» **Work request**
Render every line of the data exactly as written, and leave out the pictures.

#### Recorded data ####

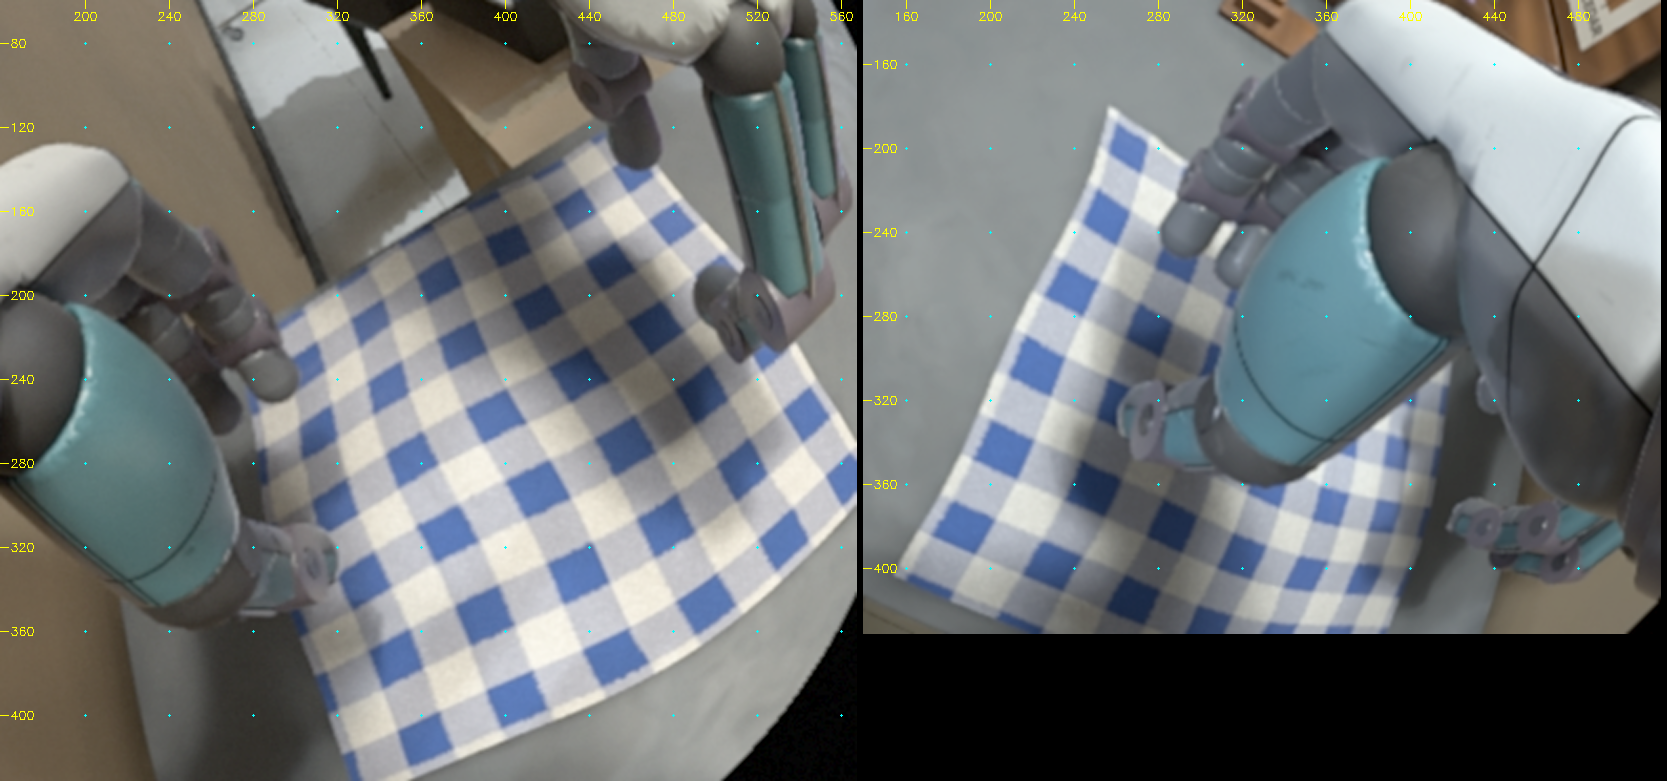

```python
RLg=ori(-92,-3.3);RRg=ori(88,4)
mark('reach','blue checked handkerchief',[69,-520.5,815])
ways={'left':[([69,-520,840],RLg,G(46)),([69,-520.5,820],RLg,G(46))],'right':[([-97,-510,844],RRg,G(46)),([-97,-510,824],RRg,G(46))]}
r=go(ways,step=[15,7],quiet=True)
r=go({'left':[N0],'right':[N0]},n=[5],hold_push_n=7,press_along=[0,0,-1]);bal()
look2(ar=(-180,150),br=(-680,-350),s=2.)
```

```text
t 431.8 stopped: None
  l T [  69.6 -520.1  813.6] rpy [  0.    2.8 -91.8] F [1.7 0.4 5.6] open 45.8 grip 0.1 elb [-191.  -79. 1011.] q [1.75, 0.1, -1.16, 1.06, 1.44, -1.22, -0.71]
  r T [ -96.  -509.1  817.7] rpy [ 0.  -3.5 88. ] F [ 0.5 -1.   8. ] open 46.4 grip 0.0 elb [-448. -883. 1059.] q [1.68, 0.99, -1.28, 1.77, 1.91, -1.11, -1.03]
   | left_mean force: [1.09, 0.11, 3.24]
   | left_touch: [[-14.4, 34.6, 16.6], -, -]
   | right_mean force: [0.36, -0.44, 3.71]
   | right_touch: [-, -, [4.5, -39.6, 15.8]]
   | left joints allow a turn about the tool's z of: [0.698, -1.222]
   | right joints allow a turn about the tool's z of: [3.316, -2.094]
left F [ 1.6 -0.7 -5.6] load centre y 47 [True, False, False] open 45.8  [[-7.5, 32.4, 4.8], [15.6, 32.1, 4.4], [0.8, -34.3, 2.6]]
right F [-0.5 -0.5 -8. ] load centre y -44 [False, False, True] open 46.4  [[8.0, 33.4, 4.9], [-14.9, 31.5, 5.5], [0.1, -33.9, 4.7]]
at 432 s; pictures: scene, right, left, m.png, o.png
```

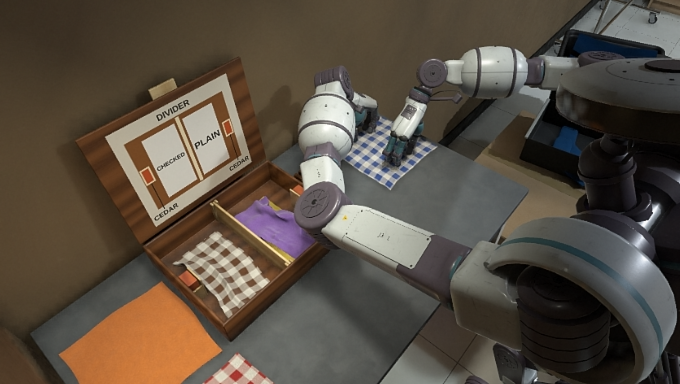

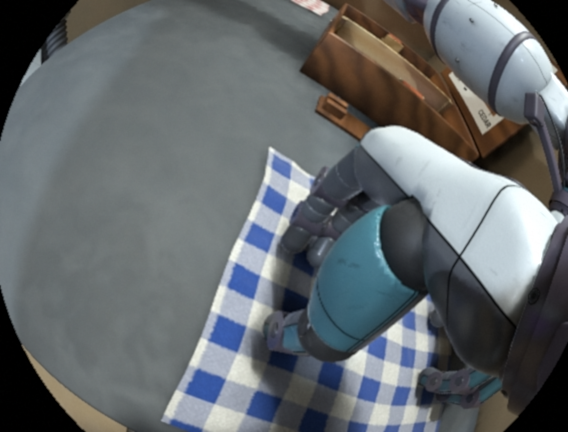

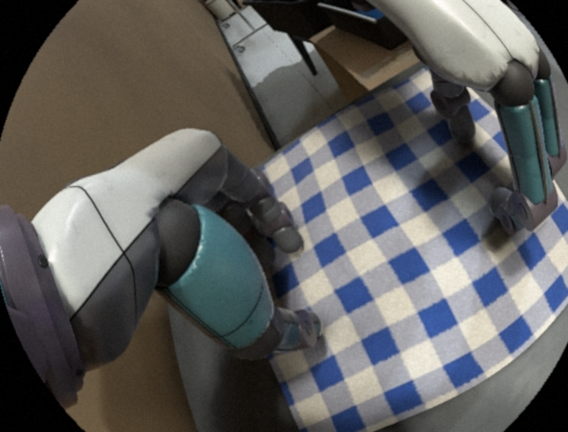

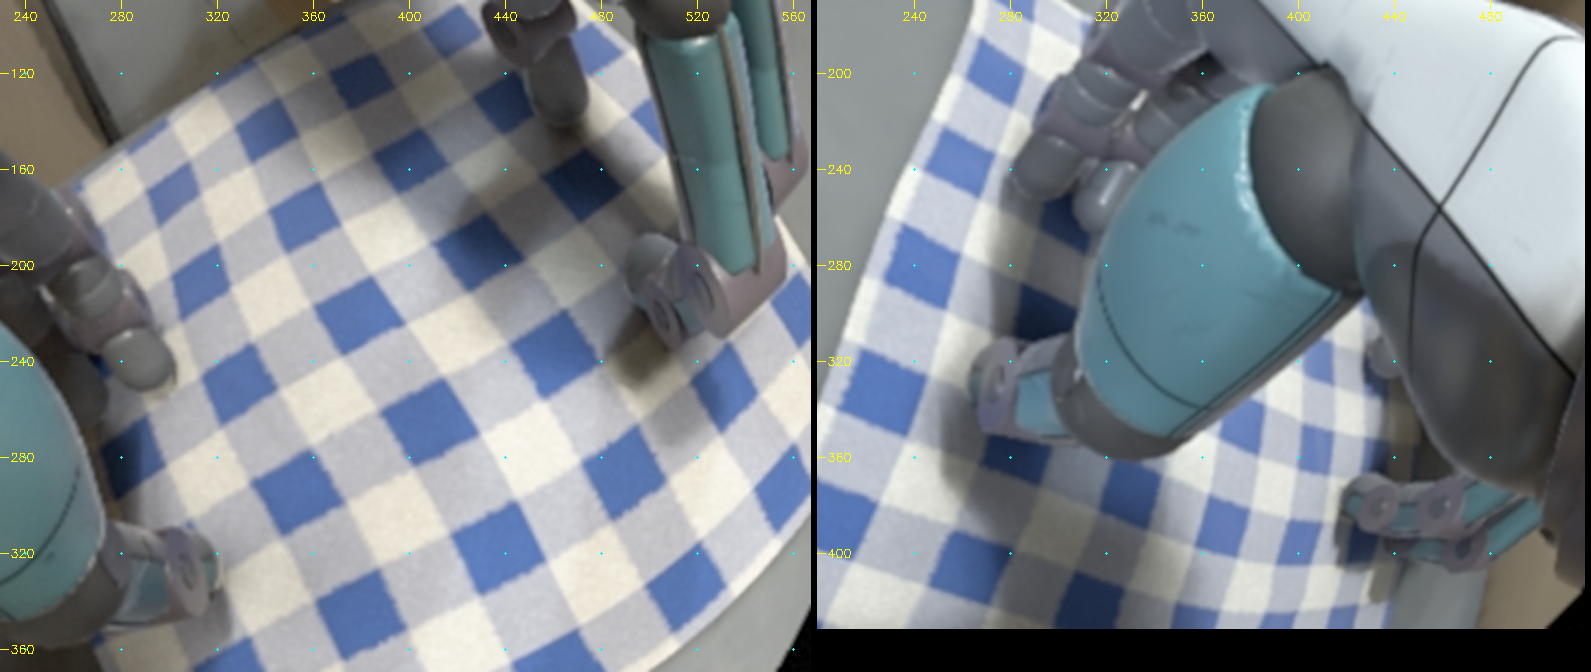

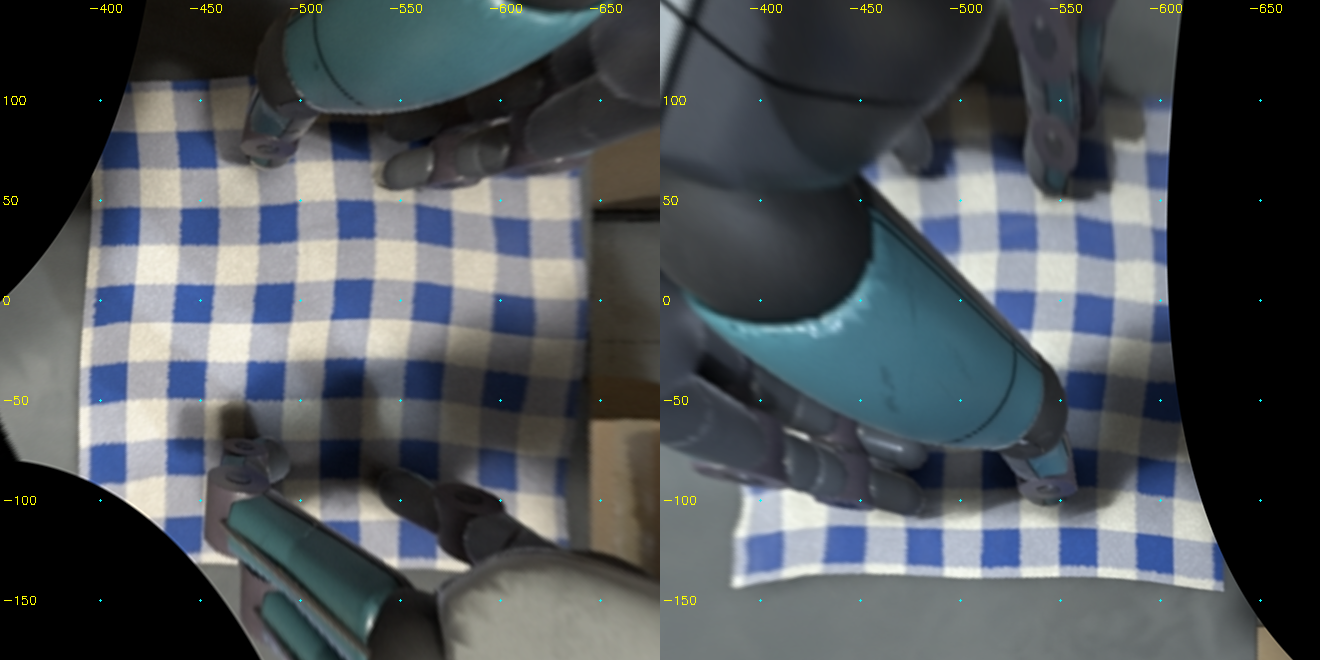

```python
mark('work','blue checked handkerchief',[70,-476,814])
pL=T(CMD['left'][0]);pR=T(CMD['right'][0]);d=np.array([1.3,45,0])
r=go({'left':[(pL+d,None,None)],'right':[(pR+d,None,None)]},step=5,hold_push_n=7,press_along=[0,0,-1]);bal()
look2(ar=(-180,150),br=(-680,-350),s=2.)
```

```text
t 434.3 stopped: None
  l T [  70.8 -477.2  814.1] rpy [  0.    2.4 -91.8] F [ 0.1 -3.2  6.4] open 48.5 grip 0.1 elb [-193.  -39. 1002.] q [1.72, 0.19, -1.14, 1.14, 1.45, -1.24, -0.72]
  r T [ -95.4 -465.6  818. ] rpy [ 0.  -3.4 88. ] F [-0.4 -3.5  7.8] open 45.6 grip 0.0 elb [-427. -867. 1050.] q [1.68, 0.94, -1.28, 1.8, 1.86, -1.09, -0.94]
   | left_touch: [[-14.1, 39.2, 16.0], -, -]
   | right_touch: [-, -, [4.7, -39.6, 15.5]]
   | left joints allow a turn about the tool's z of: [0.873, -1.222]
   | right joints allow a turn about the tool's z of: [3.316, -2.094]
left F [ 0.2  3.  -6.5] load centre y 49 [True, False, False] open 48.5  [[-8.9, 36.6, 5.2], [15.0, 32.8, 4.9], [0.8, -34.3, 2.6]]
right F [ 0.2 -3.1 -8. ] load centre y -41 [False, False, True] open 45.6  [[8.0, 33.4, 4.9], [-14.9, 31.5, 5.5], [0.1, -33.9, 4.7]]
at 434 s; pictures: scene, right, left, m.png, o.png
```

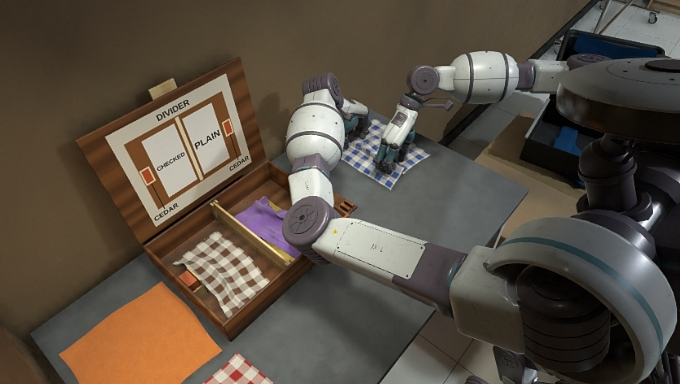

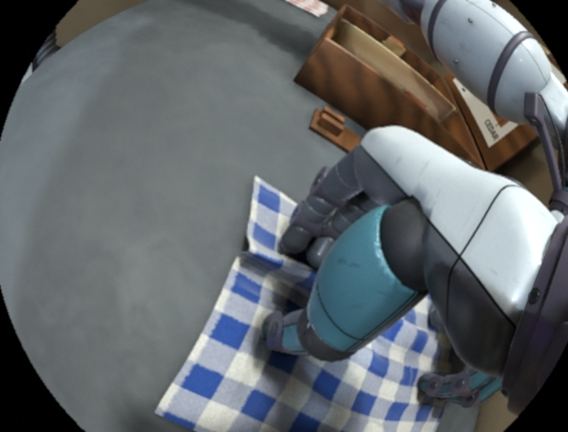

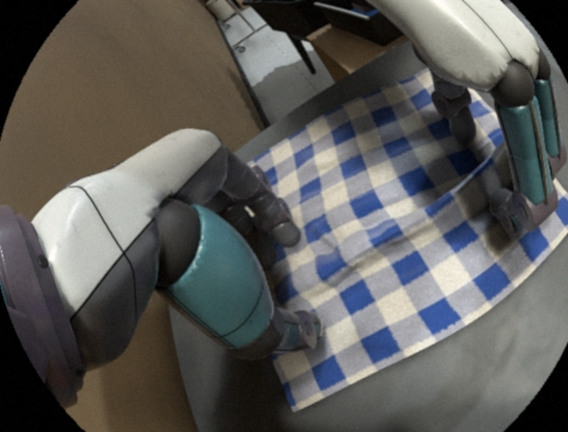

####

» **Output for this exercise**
```python
RLg=ori(-92,-3.3);RRg=ori(88,4)
mark('reach','blue checked handkerchief',[69,-520.5,815])
ways={'left':[([69,-520,840],RLg,G(46)),([69,-520.5,820],RLg,G(46))],'right':[([-97,-510,844],RRg,G(46)),([-97,-510,824],RRg,G(46))]}
r=go(ways,step=[15,7],quiet=True)
r=go({'left':[N0],'right':[N0]},n=[5],hold_push_n=7,press_along=[0,0,-1]);bal()
look2(ar=(-180,150),br=(-680,-350),s=2.)
```

```text
t 431.8 stopped: None
  l T [  69.6 -520.1  813.6] rpy [  0.    2.8 -91.8] F [1.7 0.4 5.6] open 45.8 grip 0.1 elb [-191.  -79. 1011.] q [1.75, 0.1, -1.16, 1.06, 1.44, -1.22, -0.71]
  r T [ -96.  -509.1  817.7] rpy [ 0.  -3.5 88. ] F [ 0.5 -1.   8. ] open 46.4 grip 0.0 elb [-448. -883. 1059.] q [1.68, 0.99, -1.28, 1.77, 1.91, -1.11, -1.03]
   | left_mean force: [1.09, 0.11, 3.24]
   | left_touch: [[-14.4, 34.6, 16.6], -, -]
   | right_mean force: [0.36, -0.44, 3.71]
   | right_touch: [-, -, [4.5, -39.6, 15.8]]
   | left joints allow a turn about the tool's z of: [0.698, -1.222]
   | right joints allow a turn about the tool's z of: [3.316, -2.094]
left F [ 1.6 -0.7 -5.6] load centre y 47 [True, False, False] open 45.8  [[-7.5, 32.4, 4.8], [15.6, 32.1, 4.4], [0.8, -34.3, 2.6]]
right F [-0.5 -0.5 -8. ] load centre y -44 [False, False, True] open 46.4  [[8.0, 33.4, 4.9], [-14.9, 31.5, 5.5], [0.1, -33.9, 4.7]]
at 432 s; pictures: scene, right, left, m.png, o.png
```






```python
mark('work','blue checked handkerchief',[70,-476,814])
pL=T(CMD['left'][0]);pR=T(CMD['right'][0]);d=np.array([1.3,45,0])
r=go({'left':[(pL+d,None,None)],'right':[(pR+d,None,None)]},step=5,hold_push_n=7,press_along=[0,0,-1]);bal()
look2(ar=(-180,150),br=(-680,-350),s=2.)
```

```text
t 434.3 stopped: None
  l T [  70.8 -477.2  814.1] rpy [  0.    2.4 -91.8] F [ 0.1 -3.2  6.4] open 48.5 grip 0.1 elb [-193.  -39. 1002.] q [1.72, 0.19, -1.14, 1.14, 1.45, -1.24, -0.72]
  r T [ -95.4 -465.6  818. ] rpy [ 0.  -3.4 88. ] F [-0.4 -3.5  7.8] open 45.6 grip 0.0 elb [-427. -867. 1050.] q [1.68, 0.94, -1.28, 1.8, 1.86, -1.09, -0.94]
   | left_touch: [[-14.1, 39.2, 16.0], -, -]
   | right_touch: [-, -, [4.7, -39.6, 15.5]]
   | left joints allow a turn about the tool's z of: [0.873, -1.222]
   | right joints allow a turn about the tool's z of: [3.316, -2.094]
left F [ 0.2  3.  -6.5] load centre y 49 [True, False, False] open 48.5  [[-8.9, 36.6, 5.2], [15.0, 32.8, 4.9], [0.8, -34.3, 2.6]]
right F [ 0.2 -3.1 -8. ] load centre y -41 [False, False, True] open 45.6  [[8.0, 33.4, 4.9], [-14.9, 31.5, 5.5], [0.1, -33.9, 4.7]]
at 434 s; pictures: scene, right, left, m.png, o.png
```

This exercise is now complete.